Semua makhluk di muka bumi ini diciptakan oleh Allah dengan spesial. Di antara makhluk hidup lainnya, manusia yang paling spesial. Bedaannya dengan hewan dan tumbuhan, manusia memiliki akal yang rasional dan insting. Akal menjadi tolak ukur perbandingan manusia dengan makhluk lain, mengungguli ciptaan Allah lainnya  muka bumi ini. Allah menciptakan manusia bukan untuk main-main, Allah menciptakan semua makhluk di muka bumi ini dengan tujuan dan hikmah masing-masing. Dalam (QS. Al-Mukminun:115) di terangkan yang artinya “Maka apakah kamu mengira, bahwa sesungguhnya Kami menciptakan kamu secara main-main (saja), dan bahwa kamu tidak akan dikembalikan kepada Kami?”. Ayat lain dalam (QS. Adz-Dzariyat:56) juga menerangkan bahwa “Dan tidaklah Aku menciptakan jin dan manusia, melainkan supaya mereka menyembahku”. Ayat tersebut mencatat bahwa tujuan diciptakan manusia adalah untuk beribadah dan menyembah Allah semata. Ayat ini mengisyaratkan pentingnya

Tauhid sebagai bentuk ibadah yang paling agung bagi manusia, yakni meng-Esa-kan Allah dalam ibadah dengan beriman, berilmu dan beramal. Melaksanakan ibadah bagi masing-masing pribadi tidak lantas beribadah secara vertikal atau sebatas dimensi hubungan dengan Allah. Islam juga menuntut umatnya agar menjadi orang yang shalih dalam bersosial, yang keshalihannya dapat berbentuk horizontal menjadi rahmat se dunia dan isi-nya. Tentu hal ini dapat dilakukan oleh manusia apabila ia mengenali jati diri serta tujuan hidup dengan menggunakan akal untuk berfikir sebaik mungkin.

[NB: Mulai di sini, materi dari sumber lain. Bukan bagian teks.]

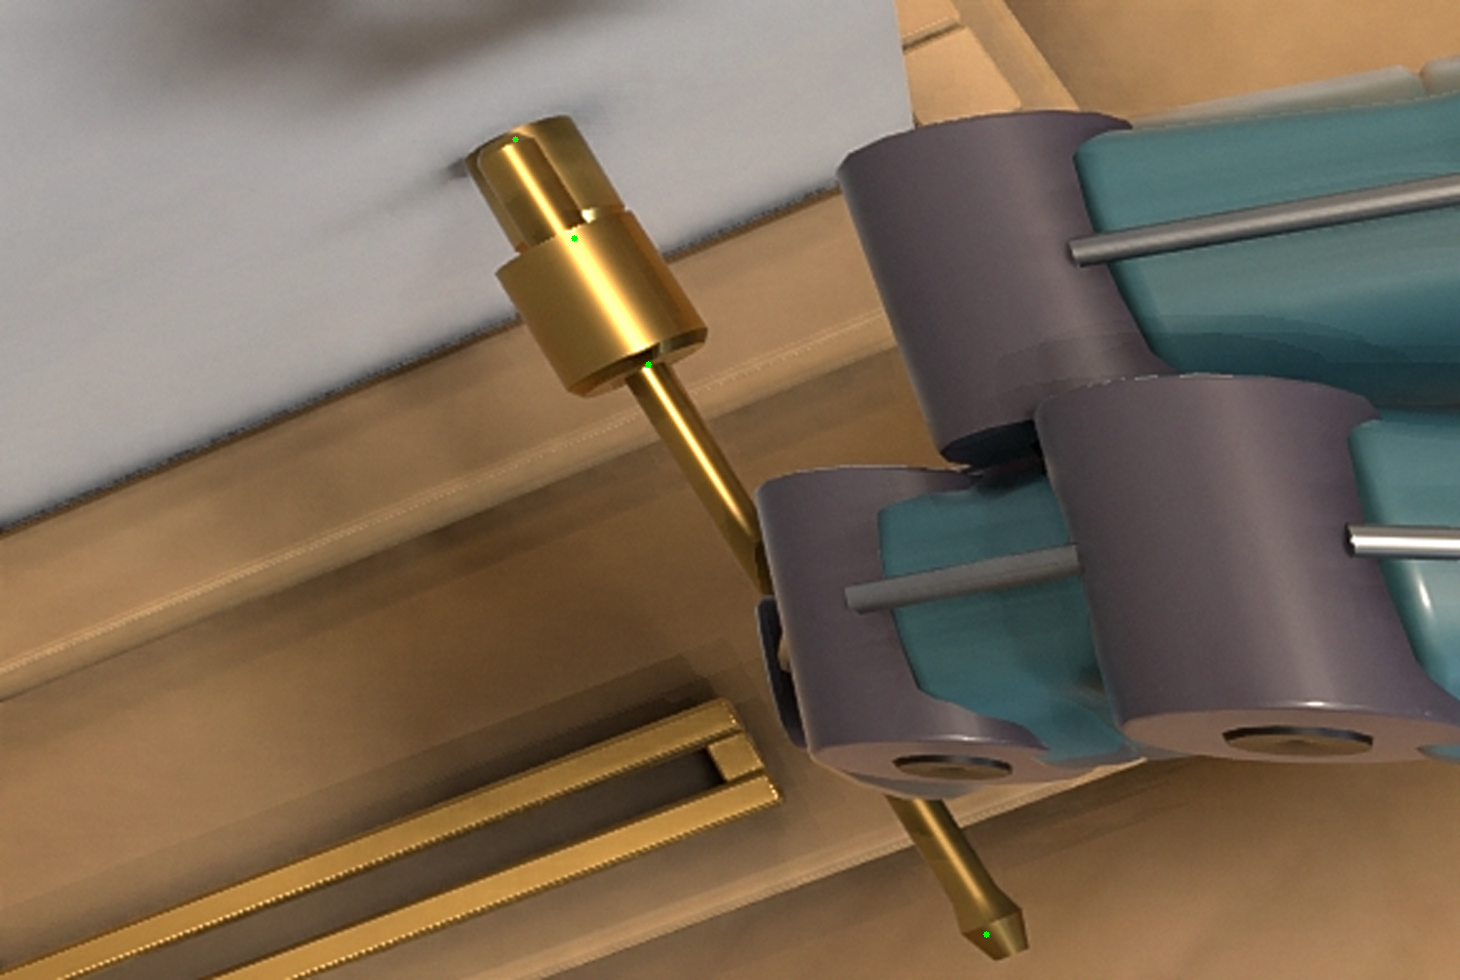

Meminjam perkataan Imam al-Ghazali dalam kitabnya Kimiya’ al-Sa’adah, beliau merumuskan bahwa kunci kebahagiaan sejati ada empat, diantaranya adalah mengenal diri. Yang dimaksud mengenal diri disini bukanlah upaya pengenalan diri secara fisik dan material (seperti berapa ukuran sepatu, ukuran baju, ukuran barang-barang lain yang digunakan) melainkan bagaimana upaya pengenalan diri secara batin. Artinya, pengenalan batin itu didapat melalui perenungan untuk menemukan jawaban atas pertanyaan-pertanyaan pokok dan mendasar; “siapa aku? Dari mana asalku? Kemana aku pergi? Dan apa tujuan hidupku?”. Di sini kita diantarkan untuk memilah, mana yang bersifat hakiki dalam diri kita dan mana yang tidak. Sehingga dengan demikian, rasio yang digunakan akan mampu membedakan mana manusia yang sebenarnya dan mana yang bukan manusia. Manusia sebagai eksitensi di muka bumi akan mencapai hakikat apabila esensi dibentuk oleh eksitensi. Artinya, eksitensi mendahului esensi karena esensi itu akan dibentuk oleh eksitensi manusia sebagaimana eksitensi manusia dalam mewujudkan nilai-nilai kemanusiaan di muka bumi yang melekat di dalam hati nurani.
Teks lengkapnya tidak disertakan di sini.